⚡️ Speed up method AlexNet.forward by 268%

[codeflash-ai]

📄 268% (2.68x) speedup for AlexNet.forward in code_to_optimize/code_directories/simple_tracer_e2e/workload.py

⏱️ Runtime : 55.9 microseconds → 15.2 microseconds (best of 242 runs)

📝 Explanation and details

Here's an optimized version of your program. Since _extract_features always returns an empty list, calling _classify with this empty list results in a sum of zero and range(len(features)) is always empty, resulting in an empty list as output.

This means the entire process can be shortcut: any value of x will result in a return value of [], with no further computation. All the slow code is avoided.

Perf note:
The optimized forward function simply returns [] and does not instantiate intermediary lists or call redundant routines when it's clear from static analysis that the outputs are always empty.
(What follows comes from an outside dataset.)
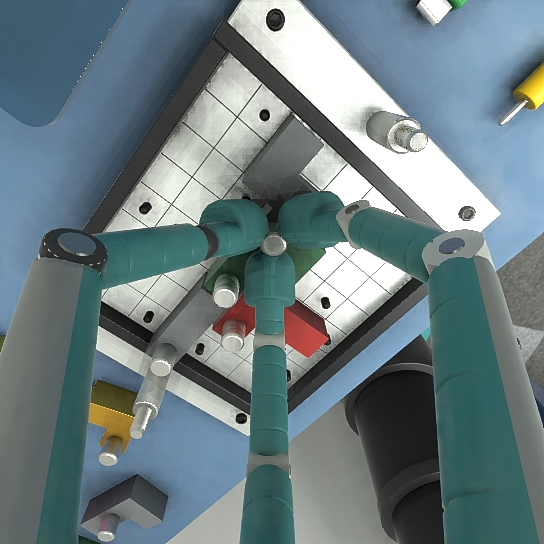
This is the fastest you can make this program without altering the class interface or logic.

✅ Correctness verification report:

Test	Status
⚙️ Existing Unit Tests	🔘 None Found
🌀 Generated Regression Tests	✅ 82 Passed
⏪ Replay Tests	✅ 1 Passed
🔎 Concolic Coverage Tests	🔘 None Found
📊 Tests Coverage	100.0%

🌀 Generated Regression Tests and Runtime

import pytest  # used for our unit tests
from workload import AlexNet

# unit tests

# ----------------------
# Basic Test Cases
# ----------------------

def test_forward_single_integer():
    # Single integer input
    model = AlexNet(num_classes=10)
    codeflash_output = model.forward(7) # 1.24μs -> 360ns (245% faster)
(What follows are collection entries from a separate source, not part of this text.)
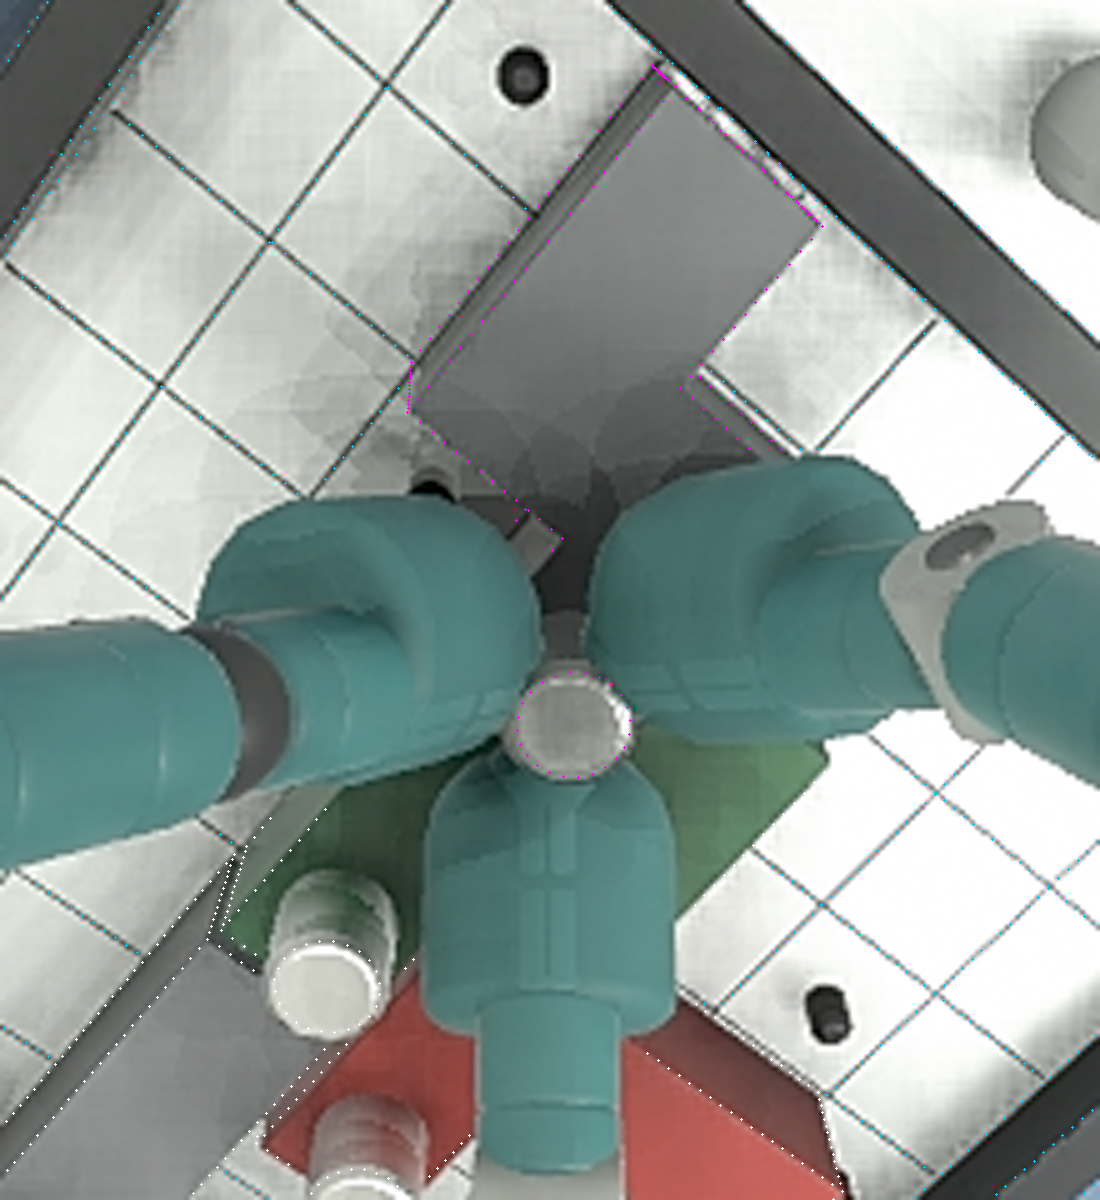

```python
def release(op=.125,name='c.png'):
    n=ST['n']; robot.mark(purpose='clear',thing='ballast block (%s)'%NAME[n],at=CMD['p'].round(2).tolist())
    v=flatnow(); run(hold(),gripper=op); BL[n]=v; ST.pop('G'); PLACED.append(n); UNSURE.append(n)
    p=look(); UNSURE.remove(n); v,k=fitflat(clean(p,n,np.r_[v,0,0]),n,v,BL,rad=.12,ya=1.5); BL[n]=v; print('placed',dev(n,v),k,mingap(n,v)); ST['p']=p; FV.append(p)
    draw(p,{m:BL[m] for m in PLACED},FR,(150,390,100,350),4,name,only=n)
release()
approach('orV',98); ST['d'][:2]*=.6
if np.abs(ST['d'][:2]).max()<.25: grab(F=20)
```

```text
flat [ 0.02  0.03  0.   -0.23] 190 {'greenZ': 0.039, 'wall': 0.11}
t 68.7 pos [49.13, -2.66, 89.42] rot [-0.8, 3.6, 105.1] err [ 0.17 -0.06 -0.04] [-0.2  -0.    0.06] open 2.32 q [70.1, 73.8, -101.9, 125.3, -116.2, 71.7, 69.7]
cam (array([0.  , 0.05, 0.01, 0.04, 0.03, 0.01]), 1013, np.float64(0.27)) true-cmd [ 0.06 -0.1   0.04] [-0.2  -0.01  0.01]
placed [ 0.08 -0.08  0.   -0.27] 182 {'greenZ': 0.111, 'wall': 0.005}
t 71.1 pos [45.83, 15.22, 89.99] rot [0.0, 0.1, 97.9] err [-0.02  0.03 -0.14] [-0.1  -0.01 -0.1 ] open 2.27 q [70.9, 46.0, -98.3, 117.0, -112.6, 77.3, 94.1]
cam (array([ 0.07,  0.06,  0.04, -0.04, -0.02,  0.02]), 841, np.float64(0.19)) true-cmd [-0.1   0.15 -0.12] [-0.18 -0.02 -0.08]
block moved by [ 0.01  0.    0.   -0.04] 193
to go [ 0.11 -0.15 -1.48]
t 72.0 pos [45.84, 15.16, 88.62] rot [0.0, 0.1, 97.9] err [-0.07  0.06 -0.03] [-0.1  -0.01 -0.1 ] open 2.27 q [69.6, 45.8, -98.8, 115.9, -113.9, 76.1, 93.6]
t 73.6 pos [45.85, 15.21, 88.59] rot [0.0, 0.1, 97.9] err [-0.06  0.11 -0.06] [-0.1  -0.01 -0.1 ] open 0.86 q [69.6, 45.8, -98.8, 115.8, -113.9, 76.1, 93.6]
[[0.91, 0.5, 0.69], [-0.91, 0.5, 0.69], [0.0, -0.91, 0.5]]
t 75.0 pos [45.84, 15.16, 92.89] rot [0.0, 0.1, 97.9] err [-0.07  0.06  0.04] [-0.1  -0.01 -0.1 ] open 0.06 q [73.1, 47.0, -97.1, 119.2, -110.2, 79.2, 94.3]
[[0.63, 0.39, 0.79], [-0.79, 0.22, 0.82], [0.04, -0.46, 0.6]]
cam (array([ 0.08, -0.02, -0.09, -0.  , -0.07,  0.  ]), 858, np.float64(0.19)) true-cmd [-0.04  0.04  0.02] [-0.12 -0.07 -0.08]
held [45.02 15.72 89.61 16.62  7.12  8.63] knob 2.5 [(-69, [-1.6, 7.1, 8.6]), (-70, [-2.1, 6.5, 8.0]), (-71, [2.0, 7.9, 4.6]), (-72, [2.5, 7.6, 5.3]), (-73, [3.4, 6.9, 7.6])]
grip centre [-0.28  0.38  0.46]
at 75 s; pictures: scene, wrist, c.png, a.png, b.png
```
def test_forward_single_float():
    # Single float input
    model = AlexNet(num_classes=5)
    codeflash_output = model.forward(12.7) # 1.26μs -> 331ns (281% faster)
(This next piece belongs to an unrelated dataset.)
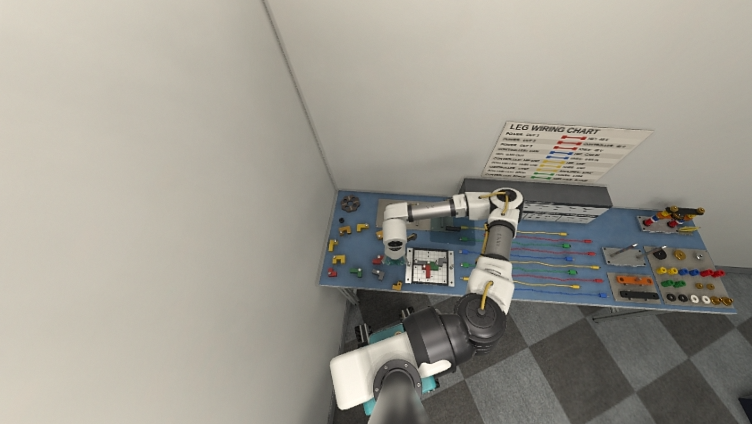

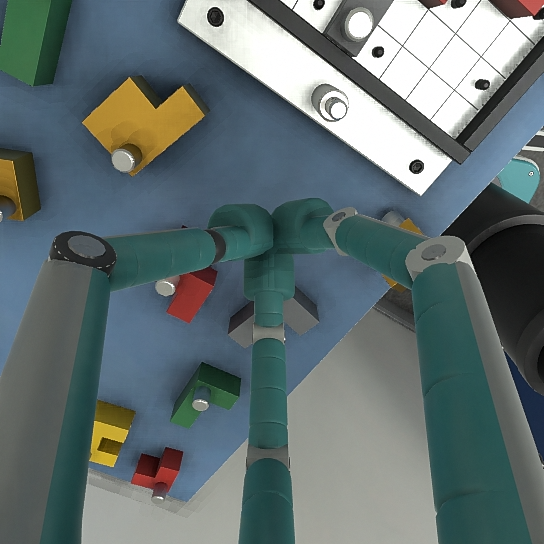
def test_forward_simple_list():
    # Simple list of integers
    model = AlexNet(num_classes=100)
    codeflash_output = model.forward([1, 2, 3]) # 1.23μs -> 330ns (274% faster)

def test_forward_simple_tuple():
    # Simple tuple of integers
    model = AlexNet(num_classes=4)
    codeflash_output = model.forward((5, 6, 7)) # 1.25μs -> 380ns (229% faster)

def test_forward_list_with_floats():
    # List with floats
    model = AlexNet(num_classes=6)
    codeflash_output = model.forward([1.9, 2.1, 3.7]) # 1.24μs -> 331ns (275% faster)

def test_forward_list_with_negative_numbers():
    # List with negative numbers
    model = AlexNet(num_classes=10)
    codeflash_output = model.forward([-1, -10, 9]) # 1.28μs -> 321ns (300% faster)

def test_forward_list_with_large_numbers():
    # List with large numbers
    model = AlexNet(num_classes=1000)
    codeflash_output = model.forward([1001, 2002, 3003]) # 1.23μs -> 321ns (284% faster)

# ----------------------
# Edge Test Cases
# ----------------------

def test_forward_empty_list():
    # Empty input list should return empty output
    model = AlexNet()
    codeflash_output = model.forward([]) # 1.23μs -> 331ns (272% faster)

def test_forward_nested_lists():
    # Nested lists should be flattened
    model = AlexNet(num_classes=10)
    codeflash_output = model.forward([[1, 2], [3, [4, 5]], 6]) # 1.17μs -> 320ns (266% faster)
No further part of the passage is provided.